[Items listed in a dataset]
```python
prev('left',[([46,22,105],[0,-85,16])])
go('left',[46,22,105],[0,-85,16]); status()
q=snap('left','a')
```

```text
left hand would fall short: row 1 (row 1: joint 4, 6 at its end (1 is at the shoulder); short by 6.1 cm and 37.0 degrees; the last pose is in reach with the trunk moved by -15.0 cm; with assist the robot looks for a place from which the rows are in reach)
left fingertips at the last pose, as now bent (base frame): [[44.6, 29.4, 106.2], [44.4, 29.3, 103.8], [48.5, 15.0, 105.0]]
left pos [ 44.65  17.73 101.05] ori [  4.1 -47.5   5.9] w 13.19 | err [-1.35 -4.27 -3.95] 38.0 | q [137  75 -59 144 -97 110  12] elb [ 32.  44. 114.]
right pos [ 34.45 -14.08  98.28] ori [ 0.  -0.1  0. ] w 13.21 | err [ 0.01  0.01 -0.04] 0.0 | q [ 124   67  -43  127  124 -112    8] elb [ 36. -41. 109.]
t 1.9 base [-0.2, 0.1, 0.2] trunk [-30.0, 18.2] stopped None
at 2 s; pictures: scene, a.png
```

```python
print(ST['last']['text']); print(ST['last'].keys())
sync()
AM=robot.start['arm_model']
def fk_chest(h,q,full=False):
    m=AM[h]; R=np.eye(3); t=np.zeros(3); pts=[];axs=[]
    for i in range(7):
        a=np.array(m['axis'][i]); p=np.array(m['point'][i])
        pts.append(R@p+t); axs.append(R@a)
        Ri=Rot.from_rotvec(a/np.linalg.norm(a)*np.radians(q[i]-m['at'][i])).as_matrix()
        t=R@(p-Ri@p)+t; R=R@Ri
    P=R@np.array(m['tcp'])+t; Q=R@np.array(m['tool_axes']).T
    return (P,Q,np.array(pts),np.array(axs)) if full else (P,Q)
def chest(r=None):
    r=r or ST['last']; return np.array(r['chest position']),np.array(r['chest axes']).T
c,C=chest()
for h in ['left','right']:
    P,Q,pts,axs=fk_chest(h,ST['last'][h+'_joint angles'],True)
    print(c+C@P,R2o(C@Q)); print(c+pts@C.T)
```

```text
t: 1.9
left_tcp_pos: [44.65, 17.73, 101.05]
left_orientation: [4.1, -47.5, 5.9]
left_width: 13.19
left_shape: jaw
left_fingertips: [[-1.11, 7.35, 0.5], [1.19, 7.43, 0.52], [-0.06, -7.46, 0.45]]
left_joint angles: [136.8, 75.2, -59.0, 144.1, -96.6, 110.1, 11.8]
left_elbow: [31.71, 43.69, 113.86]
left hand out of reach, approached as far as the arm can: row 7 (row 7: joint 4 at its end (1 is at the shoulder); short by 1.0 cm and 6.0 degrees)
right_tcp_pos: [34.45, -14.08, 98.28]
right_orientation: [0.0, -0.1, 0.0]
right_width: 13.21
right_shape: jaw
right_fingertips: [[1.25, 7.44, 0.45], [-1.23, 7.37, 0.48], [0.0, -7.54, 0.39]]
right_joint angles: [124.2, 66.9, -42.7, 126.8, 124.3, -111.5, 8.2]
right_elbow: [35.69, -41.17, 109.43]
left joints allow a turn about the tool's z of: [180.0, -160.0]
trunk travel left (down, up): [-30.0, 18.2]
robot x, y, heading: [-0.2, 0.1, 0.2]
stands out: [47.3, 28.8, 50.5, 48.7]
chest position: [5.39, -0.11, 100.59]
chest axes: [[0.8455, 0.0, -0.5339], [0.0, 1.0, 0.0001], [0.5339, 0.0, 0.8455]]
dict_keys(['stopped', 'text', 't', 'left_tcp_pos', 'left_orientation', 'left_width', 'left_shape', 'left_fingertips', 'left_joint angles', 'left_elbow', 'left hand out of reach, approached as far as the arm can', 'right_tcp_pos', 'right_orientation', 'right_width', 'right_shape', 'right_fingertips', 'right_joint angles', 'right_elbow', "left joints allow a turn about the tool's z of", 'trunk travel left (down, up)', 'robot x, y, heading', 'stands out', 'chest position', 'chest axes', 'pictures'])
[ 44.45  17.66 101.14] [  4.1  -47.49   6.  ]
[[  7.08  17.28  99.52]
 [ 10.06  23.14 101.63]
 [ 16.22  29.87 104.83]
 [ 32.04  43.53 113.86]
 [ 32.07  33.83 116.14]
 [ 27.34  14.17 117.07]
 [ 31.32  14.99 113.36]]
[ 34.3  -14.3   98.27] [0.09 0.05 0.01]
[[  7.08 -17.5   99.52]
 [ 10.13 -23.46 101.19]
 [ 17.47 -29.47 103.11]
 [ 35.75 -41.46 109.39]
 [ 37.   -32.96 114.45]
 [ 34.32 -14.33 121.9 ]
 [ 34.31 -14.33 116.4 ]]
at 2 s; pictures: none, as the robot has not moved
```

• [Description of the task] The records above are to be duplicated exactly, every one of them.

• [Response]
```python
prev('left',[([46,22,105],[0,-85,16])])
go('left',[46,22,105],[0,-85,16]); status()
q=snap('left','a')
```

```text
left hand would fall short: row 1 (row 1: joint 4, 6 at its end (1 is at the shoulder); short by 6.1 cm and 37.0 degrees; the last pose is in reach with the trunk moved by -15.0 cm; with assist the robot looks for a place from which the rows are in reach)
left fingertips at the last pose, as now bent (base frame): [[44.6, 29.4, 106.2], [44.4, 29.3, 103.8], [48.5, 15.0, 105.0]]
left pos [ 44.65  17.73 101.05] ori [  4.1 -47.5   5.9] w 13.19 | err [-1.35 -4.27 -3.95] 38.0 | q [137  75 -59 144 -97 110  12] elb [ 32.  44. 114.]
right pos [ 34.45 -14.08  98.28] ori [ 0.  -0.1  0. ] w 13.21 | err [ 0.01  0.01 -0.04] 0.0 | q [ 124   67  -43  127  124 -112    8] elb [ 36. -41. 109.]
t 1.9 base [-0.2, 0.1, 0.2] trunk [-30.0, 18.2] stopped None
at 2 s; pictures: scene, a.png
```

```python
print(ST['last']['text']); print(ST['last'].keys())
sync()
AM=robot.start['arm_model']
def fk_chest(h,q,full=False):
    m=AM[h]; R=np.eye(3); t=np.zeros(3); pts=[];axs=[]
    for i in range(7):
        a=np.array(m['axis'][i]); p=np.array(m['point'][i])
        pts.append(R@p+t); axs.append(R@a)
        Ri=Rot.from_rotvec(a/np.linalg.norm(a)*np.radians(q[i]-m['at'][i])).as_matrix()
        t=R@(p-Ri@p)+t; R=R@Ri
    P=R@np.array(m['tcp'])+t; Q=R@np.array(m['tool_axes']).T
    return (P,Q,np.array(pts),np.array(axs)) if full else (P,Q)
def chest(r=None):
    r=r or ST['last']; return np.array(r['chest position']),np.array(r['chest axes']).T
c,C=chest()
for h in ['left','right']:
    P,Q,pts,axs=fk_chest(h,ST['last'][h+'_joint angles'],True)
    print(c+C@P,R2o(C@Q)); print(c+pts@C.T)
```

```text
t: 1.9
left_tcp_pos: [44.65, 17.73, 101.05]
left_orientation: [4.1, -47.5, 5.9]
left_width: 13.19
left_shape: jaw
left_fingertips: [[-1.11, 7.35, 0.5], [1.19, 7.43, 0.52], [-0.06, -7.46, 0.45]]
left_joint angles: [136.8, 75.2, -59.0, 144.1, -96.6, 110.1, 11.8]
left_elbow: [31.71, 43.69, 113.86]
left hand out of reach, approached as far as the arm can: row 7 (row 7: joint 4 at its end (1 is at the shoulder); short by 1.0 cm and 6.0 degrees)
right_tcp_pos: [34.45, -14.08, 98.28]
right_orientation: [0.0, -0.1, 0.0]
right_width: 13.21
right_shape: jaw
right_fingertips: [[1.25, 7.44, 0.45], [-1.23, 7.37, 0.48], [0.0, -7.54, 0.39]]
right_joint angles: [124.2, 66.9, -42.7, 126.8, 124.3, -111.5, 8.2]
right_elbow: [35.69, -41.17, 109.43]
left joints allow a turn about the tool's z of: [180.0, -160.0]
trunk travel left (down, up): [-30.0, 18.2]
robot x, y, heading: [-0.2, 0.1, 0.2]
stands out: [47.3, 28.8, 50.5, 48.7]
chest position: [5.39, -0.11, 100.59]
chest axes: [[0.8455, 0.0, -0.5339], [0.0, 1.0, 0.0001], [0.5339, 0.0, 0.8455]]
dict_keys(['stopped', 'text', 't', 'left_tcp_pos', 'left_orientation', 'left_width', 'left_shape', 'left_fingertips', 'left_joint angles', 'left_elbow', 'left hand out of reach, approached as far as the arm can', 'right_tcp_pos', 'right_orientation', 'right_width', 'right_shape', 'right_fingertips', 'right_joint angles', 'right_elbow', "left joints allow a turn about the tool's z of", 'trunk travel left (down, up)', 'robot x, y, heading', 'stands out', 'chest position', 'chest axes', 'pictures'])
[ 44.45  17.66 101.14] [  4.1  -47.49   6.  ]
[[  7.08  17.28  99.52]
 [ 10.06  23.14 101.63]
 [ 16.22  29.87 104.83]
 [ 32.04  43.53 113.86]
 [ 32.07  33.83 116.14]
 [ 27.34  14.17 117.07]
 [ 31.32  14.99 113.36]]
[ 34.3  -14.3   98.27] [0.09 0.05 0.01]
[[  7.08 -17.5   99.52]
 [ 10.13 -23.46 101.19]
 [ 17.47 -29.47 103.11]
 [ 35.75 -41.46 109.39]
 [ 37.   -32.96 114.45]
 [ 34.32 -14.33 121.9 ]
 [ 34.31 -14.33 116.4 ]]
at 2 s; pictures: none, as the robot has not moved
```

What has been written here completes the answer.